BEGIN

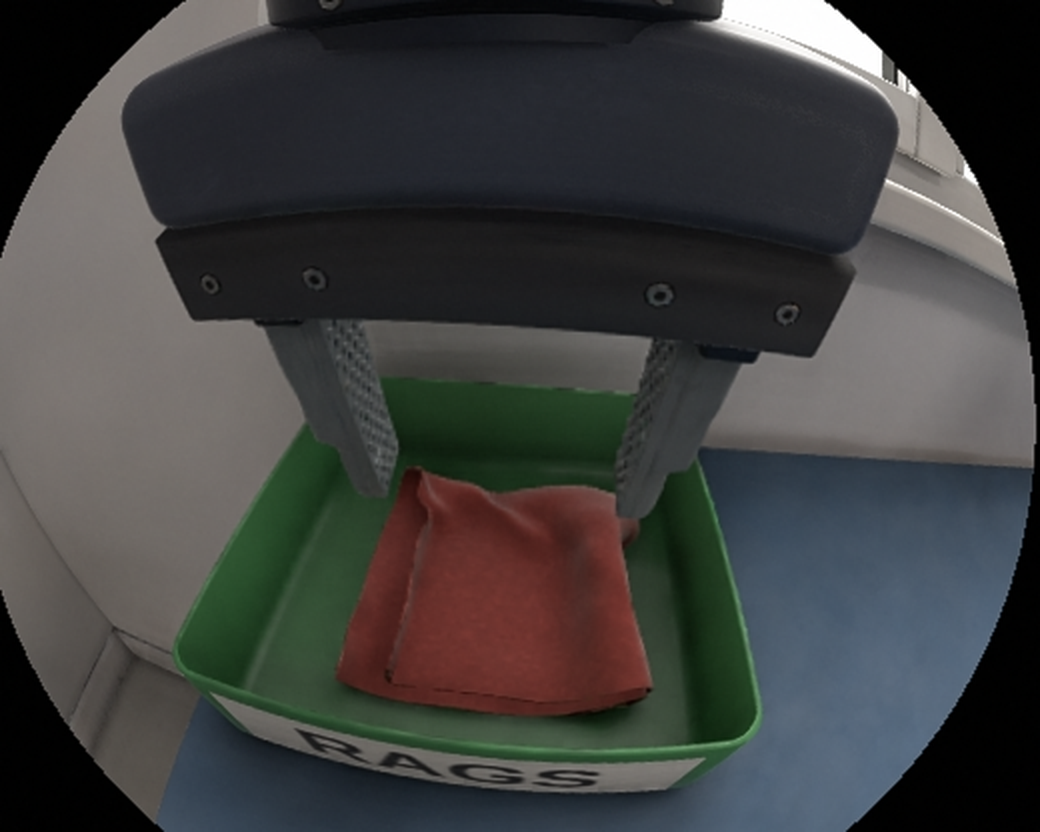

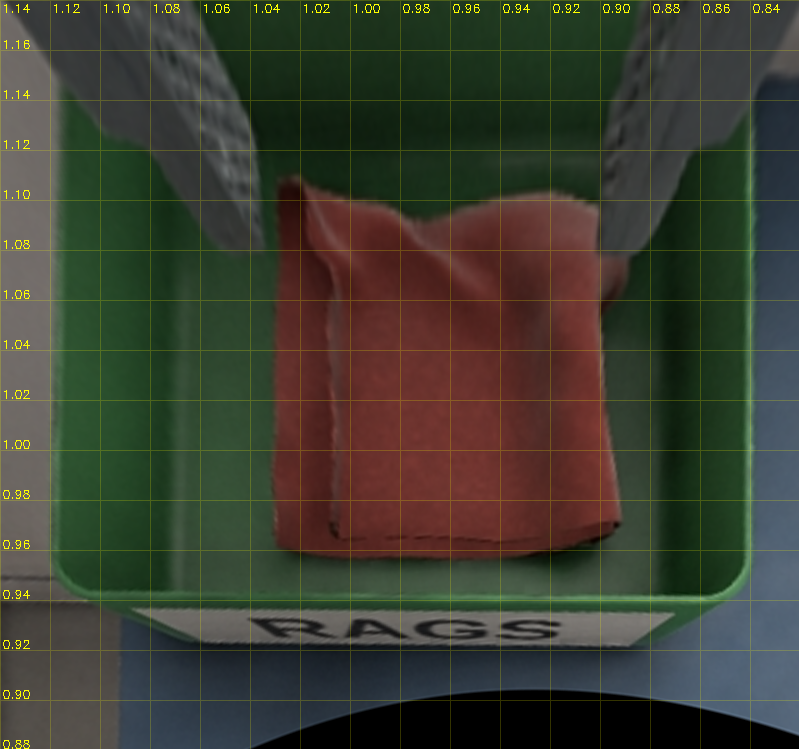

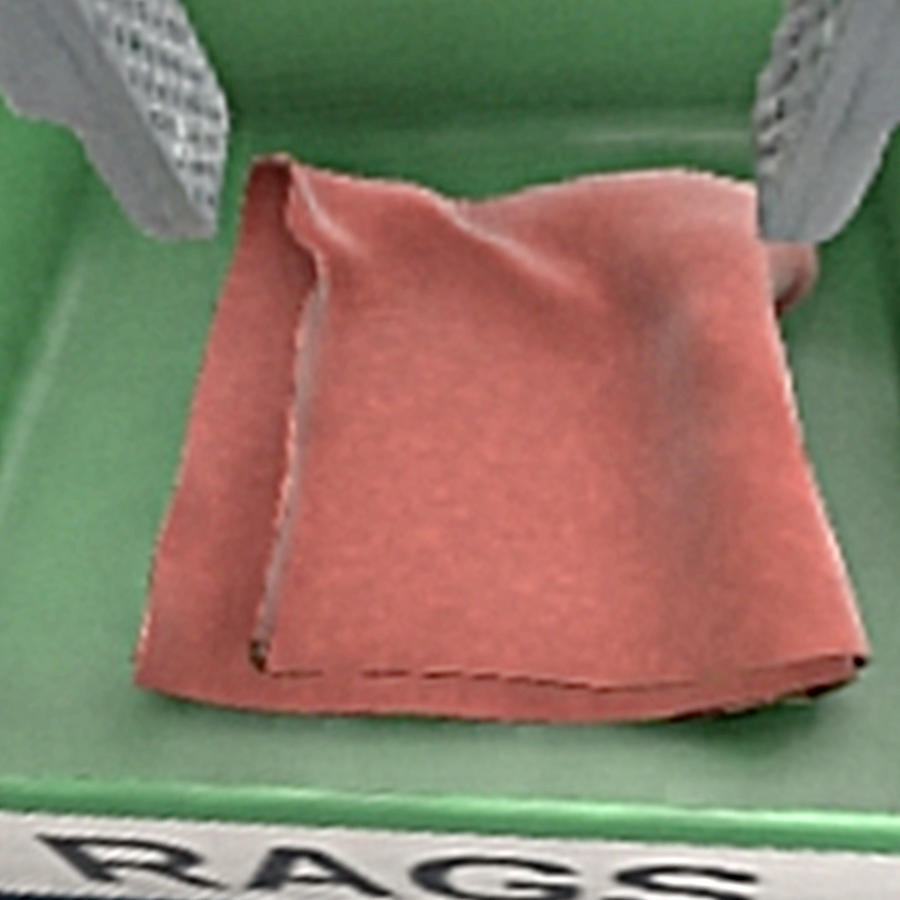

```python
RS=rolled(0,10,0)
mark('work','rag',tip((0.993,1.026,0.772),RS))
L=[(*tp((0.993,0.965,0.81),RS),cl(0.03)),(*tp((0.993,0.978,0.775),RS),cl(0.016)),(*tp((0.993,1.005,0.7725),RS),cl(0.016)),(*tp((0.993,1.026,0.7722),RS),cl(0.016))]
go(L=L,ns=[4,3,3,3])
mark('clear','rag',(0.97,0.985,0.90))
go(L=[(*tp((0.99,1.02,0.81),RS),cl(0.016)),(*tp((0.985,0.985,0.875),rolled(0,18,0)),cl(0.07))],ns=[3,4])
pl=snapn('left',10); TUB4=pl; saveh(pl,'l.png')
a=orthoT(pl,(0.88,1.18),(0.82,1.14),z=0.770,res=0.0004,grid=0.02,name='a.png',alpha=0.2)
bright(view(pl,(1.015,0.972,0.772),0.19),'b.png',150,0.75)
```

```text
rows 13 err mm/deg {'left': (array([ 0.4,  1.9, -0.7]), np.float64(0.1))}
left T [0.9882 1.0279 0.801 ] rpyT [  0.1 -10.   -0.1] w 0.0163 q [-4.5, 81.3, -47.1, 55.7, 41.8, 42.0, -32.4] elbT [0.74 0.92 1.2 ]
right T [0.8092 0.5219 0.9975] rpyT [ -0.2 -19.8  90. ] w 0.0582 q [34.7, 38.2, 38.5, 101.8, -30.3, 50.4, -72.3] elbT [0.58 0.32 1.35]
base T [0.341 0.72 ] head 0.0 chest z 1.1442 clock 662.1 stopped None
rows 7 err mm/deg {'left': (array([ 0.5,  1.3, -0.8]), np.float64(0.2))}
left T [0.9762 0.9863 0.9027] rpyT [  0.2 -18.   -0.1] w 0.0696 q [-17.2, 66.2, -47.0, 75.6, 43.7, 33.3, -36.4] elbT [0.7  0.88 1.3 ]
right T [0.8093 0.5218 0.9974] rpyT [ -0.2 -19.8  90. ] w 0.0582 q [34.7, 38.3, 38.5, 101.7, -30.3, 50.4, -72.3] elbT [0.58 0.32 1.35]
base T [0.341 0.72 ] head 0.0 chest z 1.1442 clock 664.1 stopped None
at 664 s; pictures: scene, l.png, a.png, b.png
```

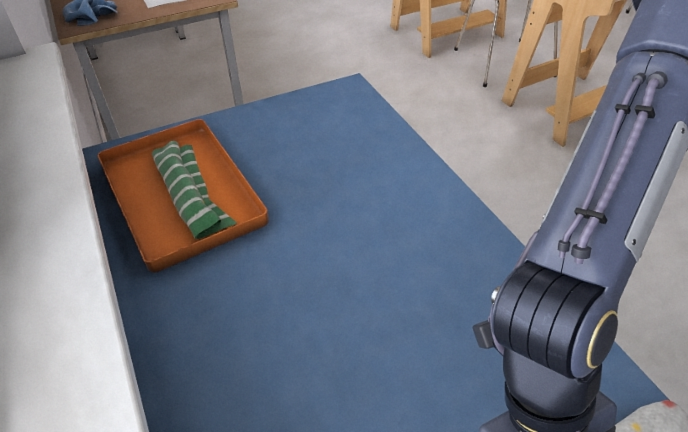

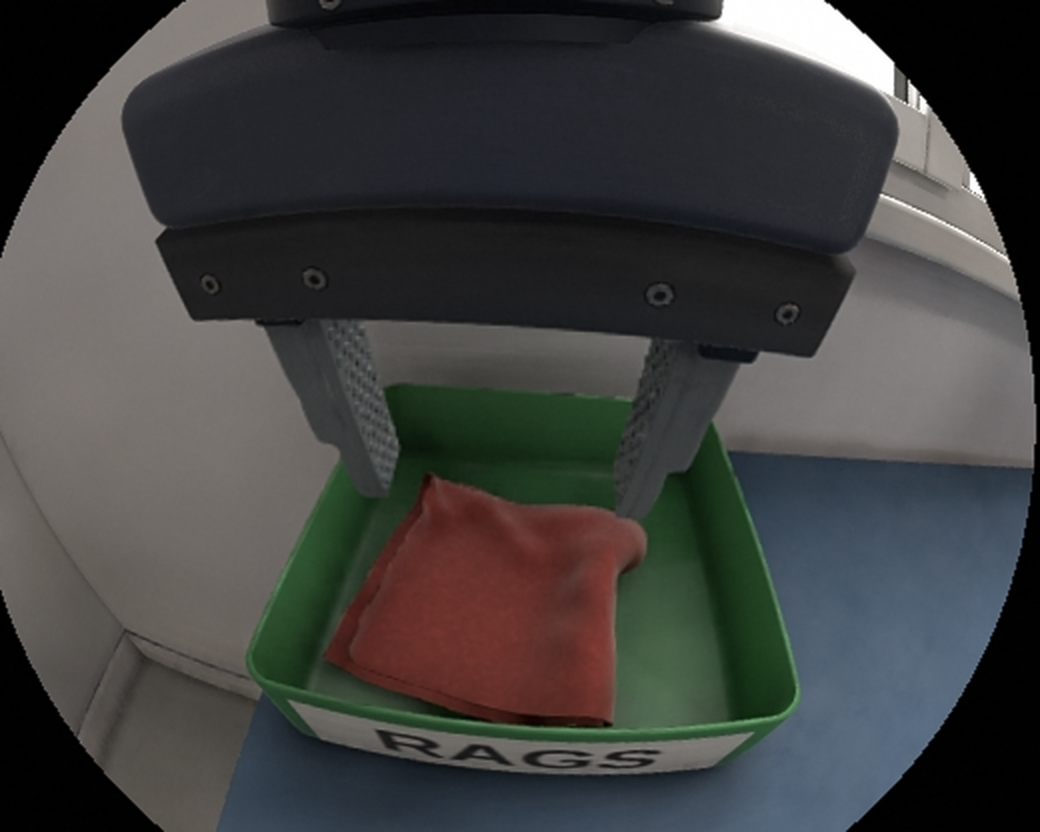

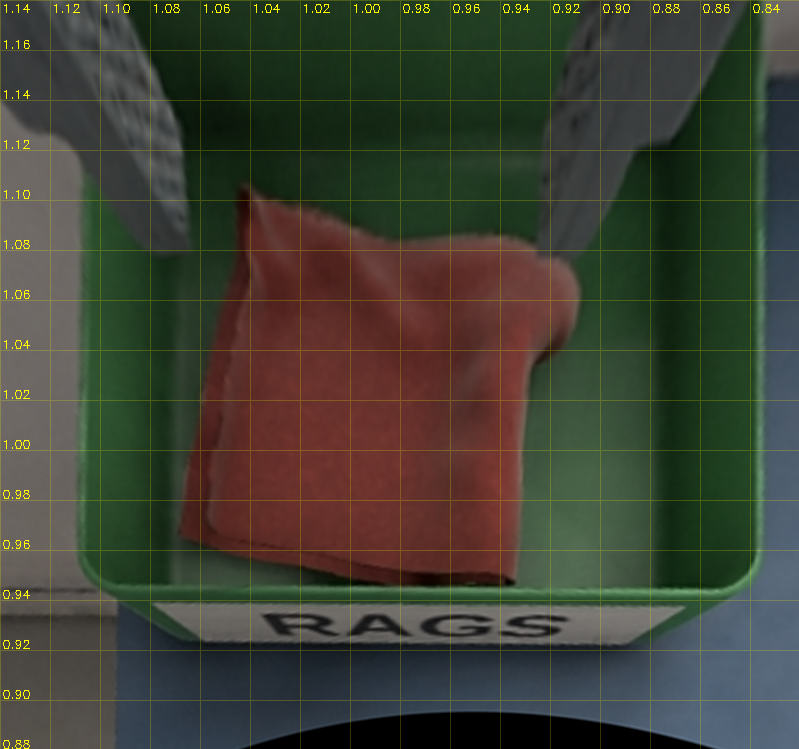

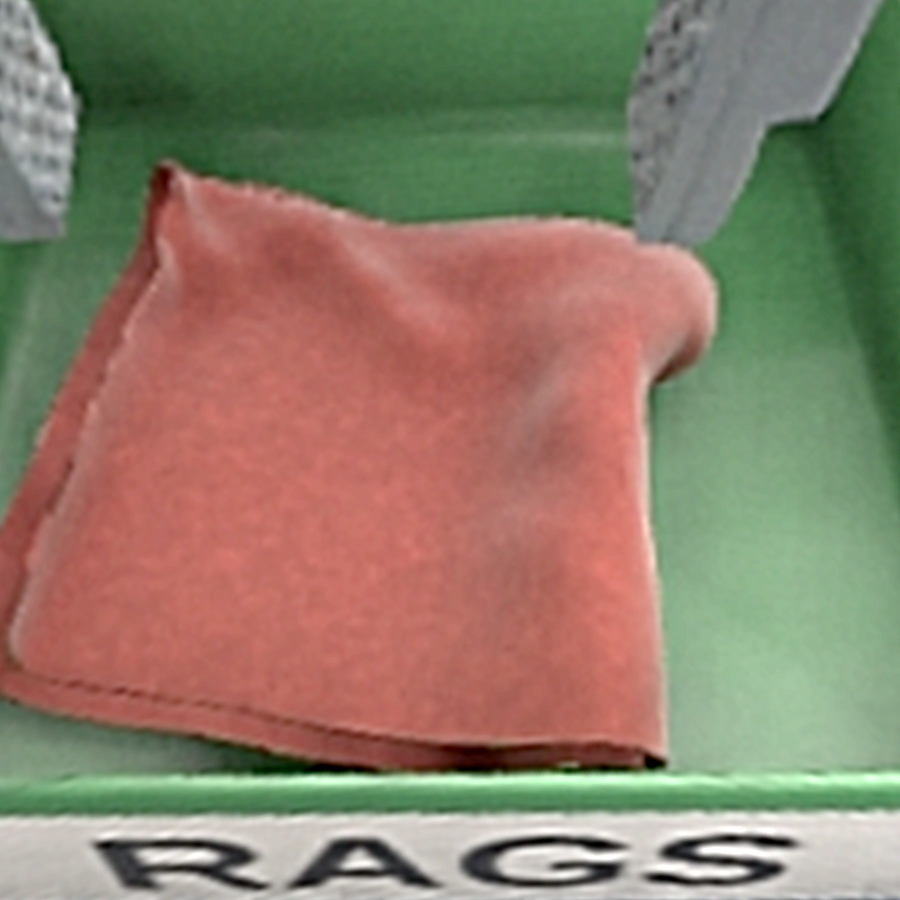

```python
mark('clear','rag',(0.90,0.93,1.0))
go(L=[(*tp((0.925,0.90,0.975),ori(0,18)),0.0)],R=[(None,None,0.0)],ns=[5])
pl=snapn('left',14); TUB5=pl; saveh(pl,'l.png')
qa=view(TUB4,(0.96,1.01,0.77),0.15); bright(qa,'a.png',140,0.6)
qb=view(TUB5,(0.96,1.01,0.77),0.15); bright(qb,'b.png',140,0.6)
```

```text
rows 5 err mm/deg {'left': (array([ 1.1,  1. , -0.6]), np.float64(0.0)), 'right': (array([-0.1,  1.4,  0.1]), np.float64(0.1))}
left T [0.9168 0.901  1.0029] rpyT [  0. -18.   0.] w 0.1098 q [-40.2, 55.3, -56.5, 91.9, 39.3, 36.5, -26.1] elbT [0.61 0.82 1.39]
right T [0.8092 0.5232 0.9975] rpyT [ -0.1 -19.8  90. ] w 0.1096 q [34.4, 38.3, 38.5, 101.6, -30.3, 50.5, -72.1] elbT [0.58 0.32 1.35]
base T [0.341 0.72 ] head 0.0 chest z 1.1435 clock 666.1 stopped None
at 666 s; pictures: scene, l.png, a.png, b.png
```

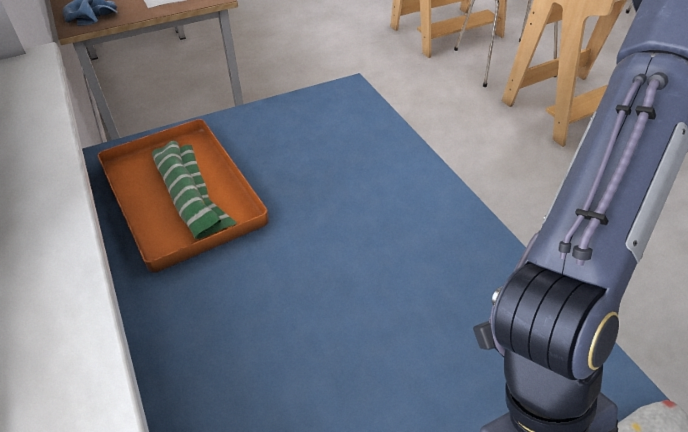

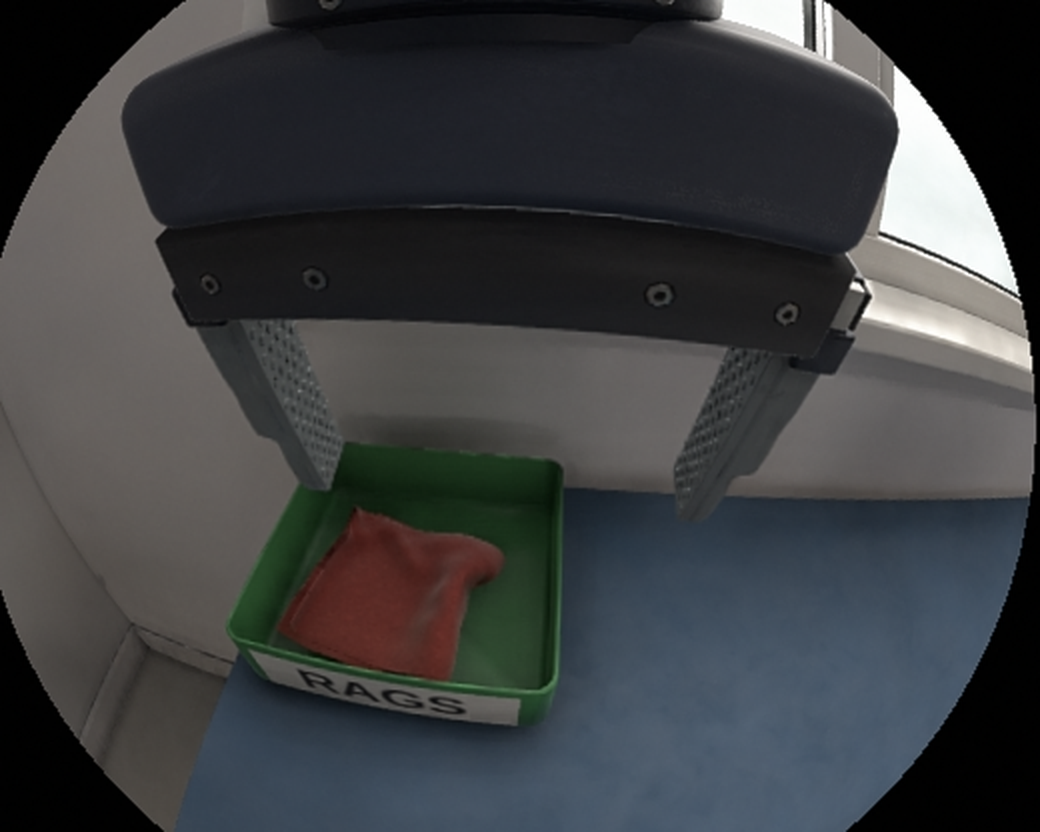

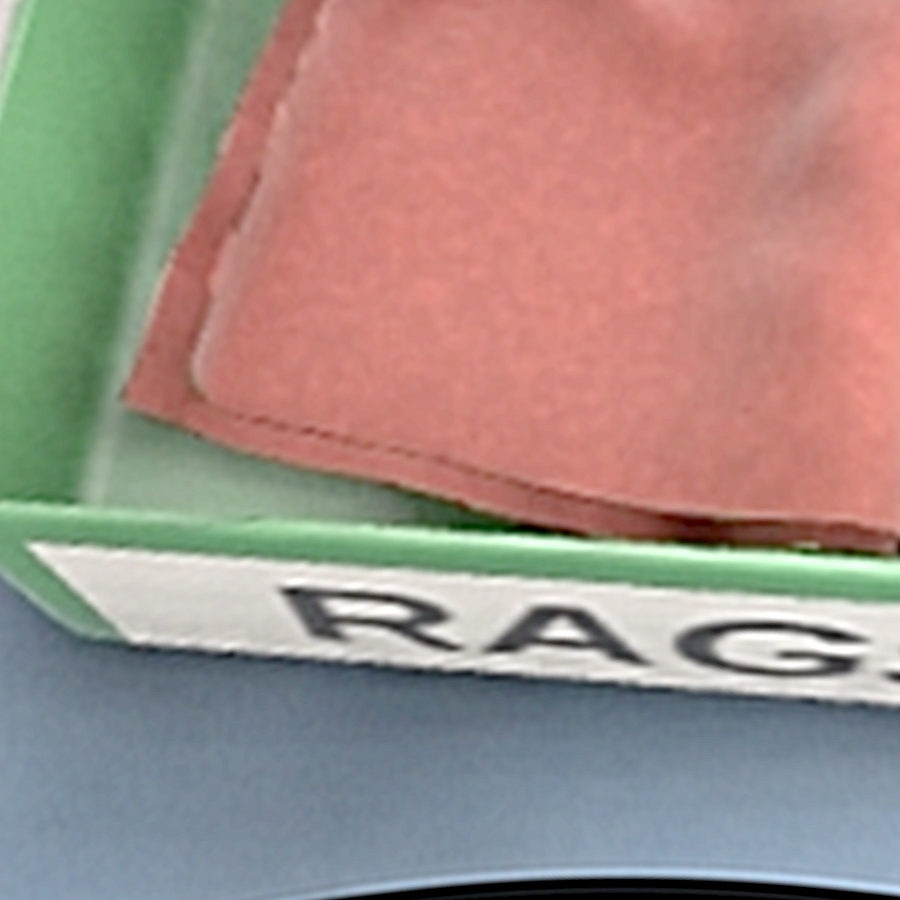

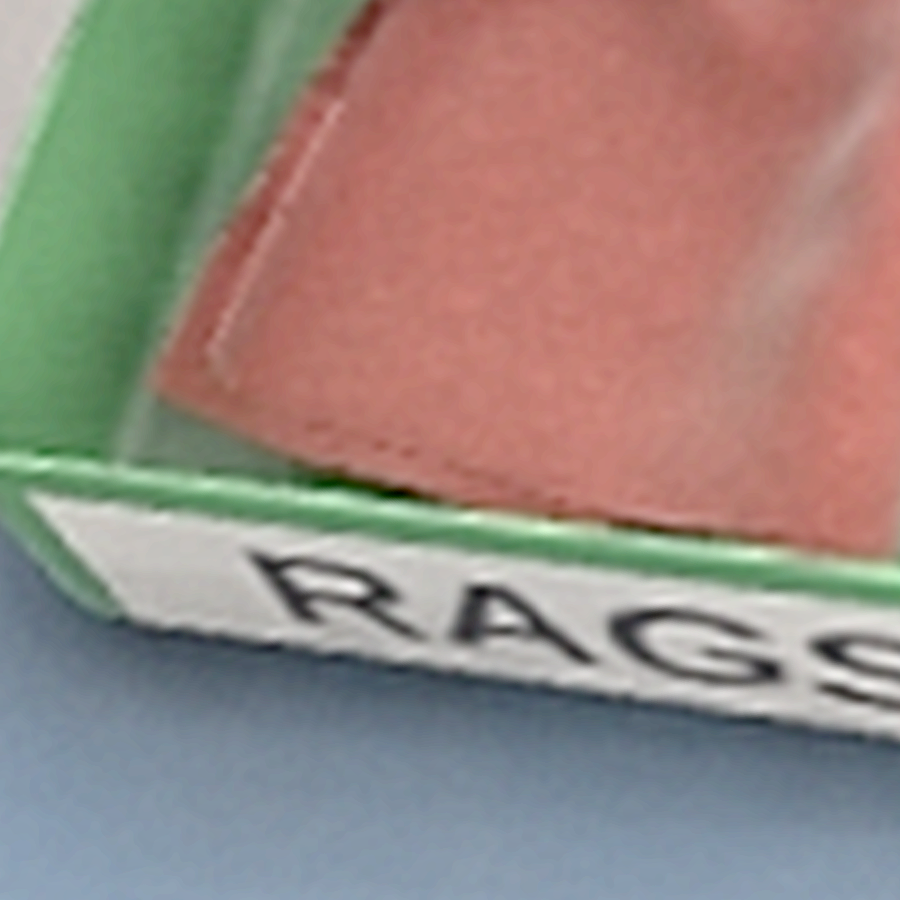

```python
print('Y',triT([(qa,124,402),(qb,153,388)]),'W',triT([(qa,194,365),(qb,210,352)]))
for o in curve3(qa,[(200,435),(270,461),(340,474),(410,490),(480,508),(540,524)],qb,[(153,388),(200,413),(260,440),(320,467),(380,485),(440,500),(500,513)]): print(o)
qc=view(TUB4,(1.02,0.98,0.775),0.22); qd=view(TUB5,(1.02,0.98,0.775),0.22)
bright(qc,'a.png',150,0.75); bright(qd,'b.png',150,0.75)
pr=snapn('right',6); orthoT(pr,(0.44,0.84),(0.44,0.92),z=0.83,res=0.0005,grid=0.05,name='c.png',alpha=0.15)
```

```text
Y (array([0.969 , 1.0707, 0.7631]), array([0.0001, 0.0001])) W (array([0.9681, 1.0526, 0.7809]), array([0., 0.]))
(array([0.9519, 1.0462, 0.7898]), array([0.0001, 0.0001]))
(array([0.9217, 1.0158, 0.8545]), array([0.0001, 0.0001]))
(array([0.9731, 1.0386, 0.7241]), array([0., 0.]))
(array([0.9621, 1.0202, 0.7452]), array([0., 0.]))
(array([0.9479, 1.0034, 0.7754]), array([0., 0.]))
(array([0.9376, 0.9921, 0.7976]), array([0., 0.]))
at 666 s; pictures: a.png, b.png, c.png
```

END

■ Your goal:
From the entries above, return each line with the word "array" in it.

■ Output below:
rows 13 err mm/deg {'left': (array([ 0.4,  1.9, -0.7]), np.float64(0.1))}
rows 7 err mm/deg {'left': (array([ 0.5,  1.3, -0.8]), np.float64(0.2))}
rows 5 err mm/deg {'left': (array([ 1.1,  1. , -0.6]), np.float64(0.0)), 'right': (array([-0.1,  1.4,  0.1]), np.float64(0.1))}
Y (array([0.969 , 1.0707, 0.7631]), array([0.0001, 0.0001])) W (array([0.9681, 1.0526, 0.7809]), array([0., 0.]))
(array([0.9519, 1.0462, 0.7898]), array([0.0001, 0.0001]))
(array([0.9217, 1.0158, 0.8545]), array([0.0001, 0.0001]))
(array([0.9731, 1.0386, 0.7241]), array([0., 0.]))
(array([0.9621, 1.0202, 0.7452]), array([0., 0.]))
(array([0.9479, 1.0034, 0.7754]), array([0., 0.]))
(array([0.9376, 0.9921, 0.7976]), array([0., 0.]))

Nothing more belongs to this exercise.